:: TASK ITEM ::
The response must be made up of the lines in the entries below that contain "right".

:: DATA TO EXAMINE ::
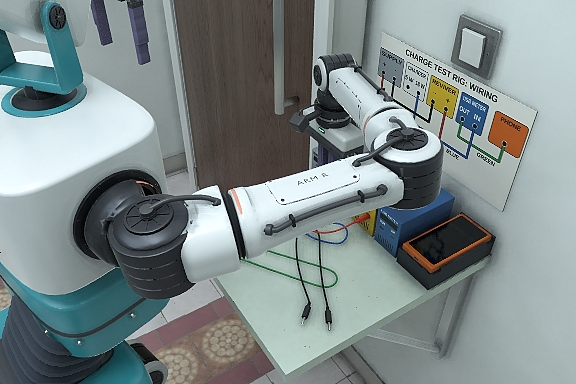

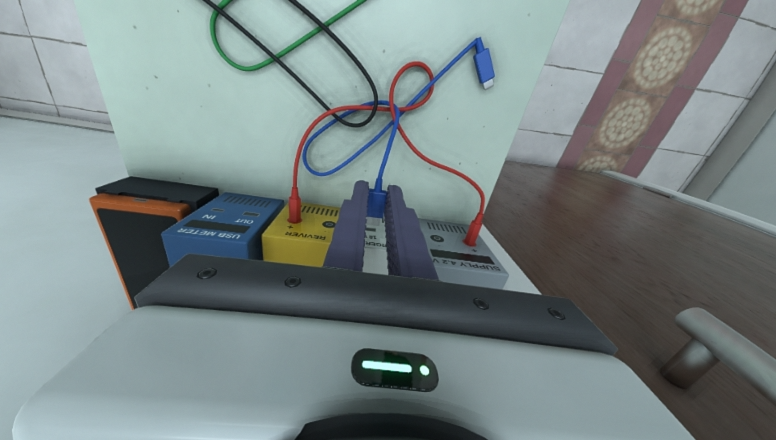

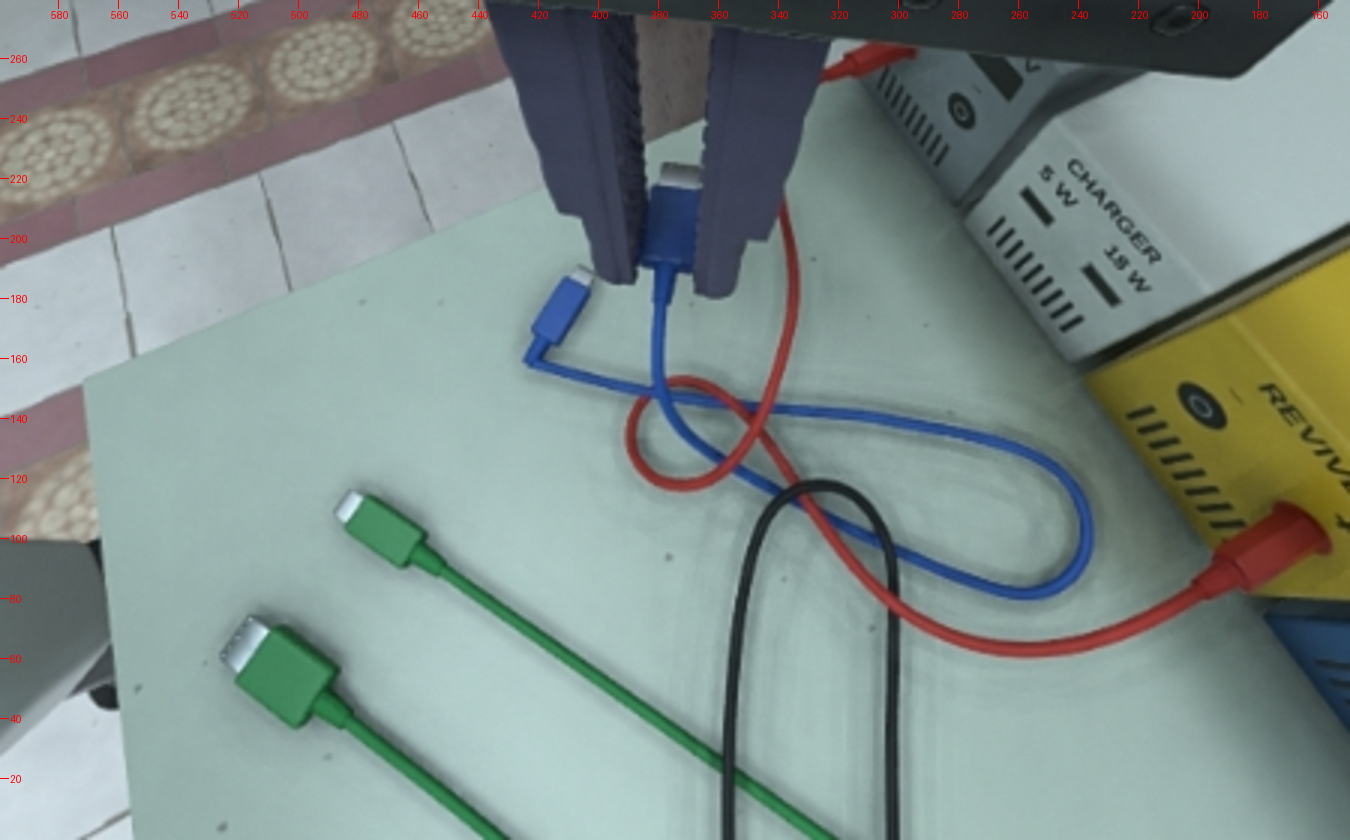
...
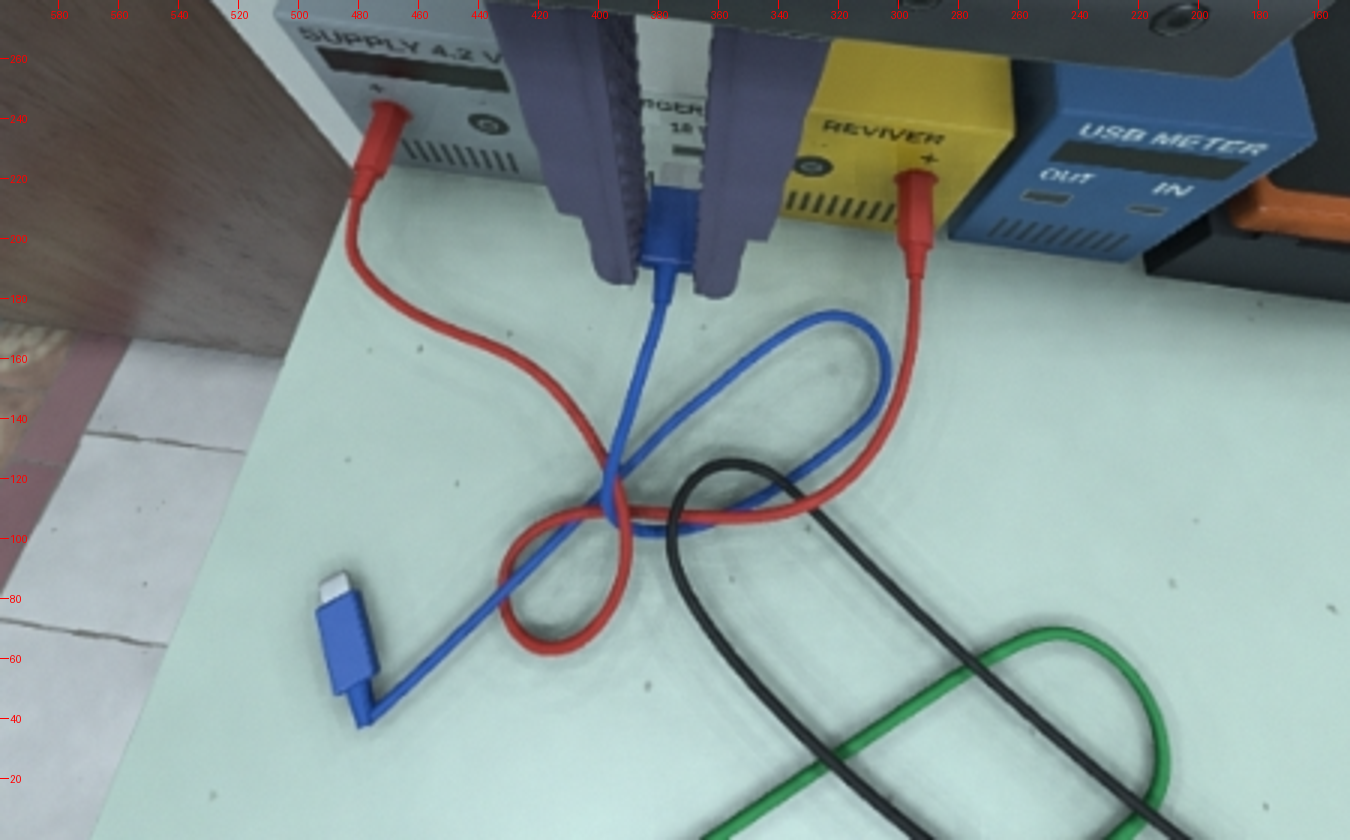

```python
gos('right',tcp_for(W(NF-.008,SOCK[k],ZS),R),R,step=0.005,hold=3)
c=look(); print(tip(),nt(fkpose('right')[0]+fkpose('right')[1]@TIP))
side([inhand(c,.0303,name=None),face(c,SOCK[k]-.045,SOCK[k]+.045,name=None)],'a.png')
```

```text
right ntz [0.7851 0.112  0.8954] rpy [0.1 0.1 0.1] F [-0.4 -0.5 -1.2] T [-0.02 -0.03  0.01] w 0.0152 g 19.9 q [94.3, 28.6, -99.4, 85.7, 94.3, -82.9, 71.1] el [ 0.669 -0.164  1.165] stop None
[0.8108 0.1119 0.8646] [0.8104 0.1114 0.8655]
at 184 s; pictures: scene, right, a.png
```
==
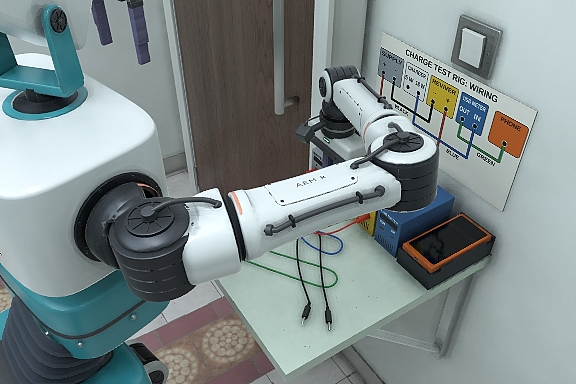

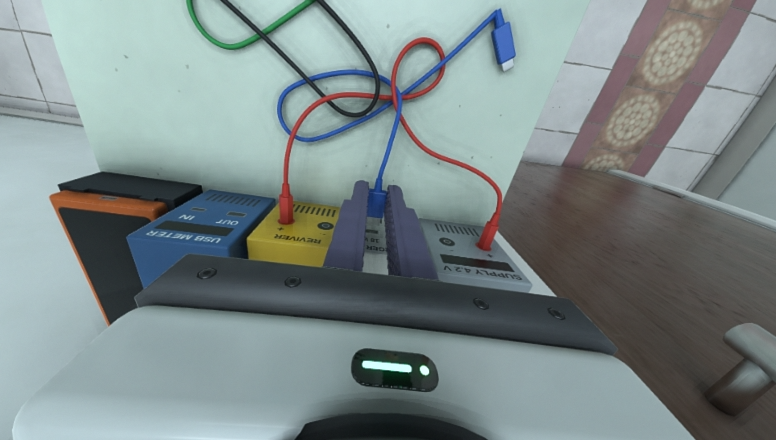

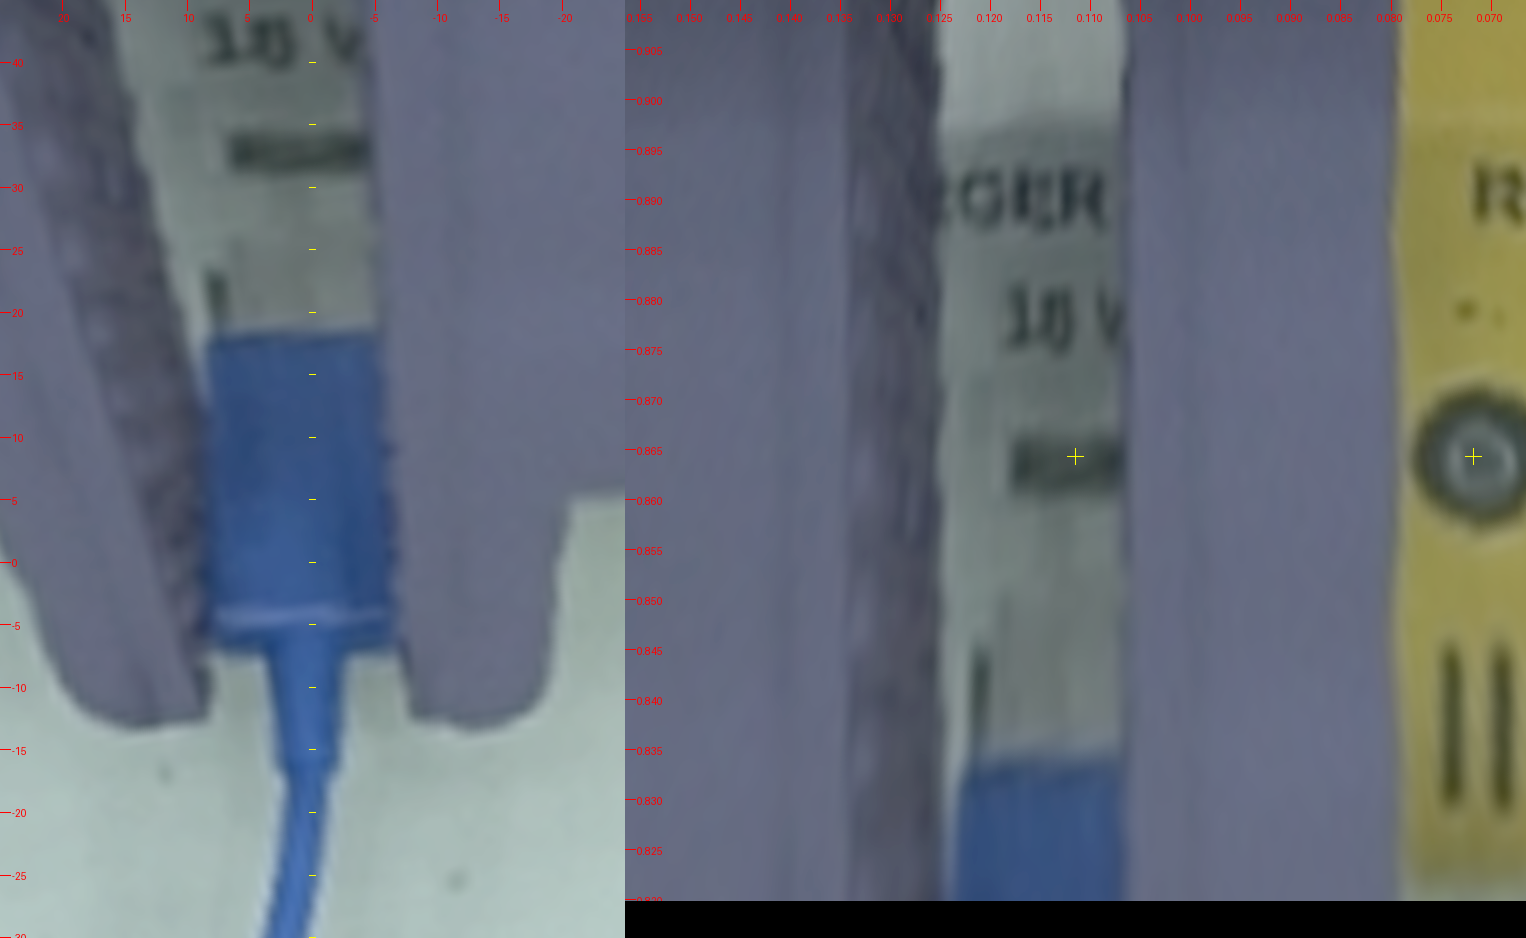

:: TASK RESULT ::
gos('right',tcp_for(W(NF-.008,SOCK[k],ZS),R),R,step=0.005,hold=3)
c=look(); print(tip(),nt(fkpose('right')[0]+fkpose('right')[1]@TIP))
right ntz [0.7851 0.112  0.8954] rpy [0.1 0.1 0.1] F [-0.4 -0.5 -1.2] T [-0.02 -0.03  0.01] w 0.0152 g 19.9 q [94.3, 28.6, -99.4, 85.7, 94.3, -82.9, 71.1] el [ 0.669 -0.164  1.165] stop None
at 184 s; pictures: scene, right, a.png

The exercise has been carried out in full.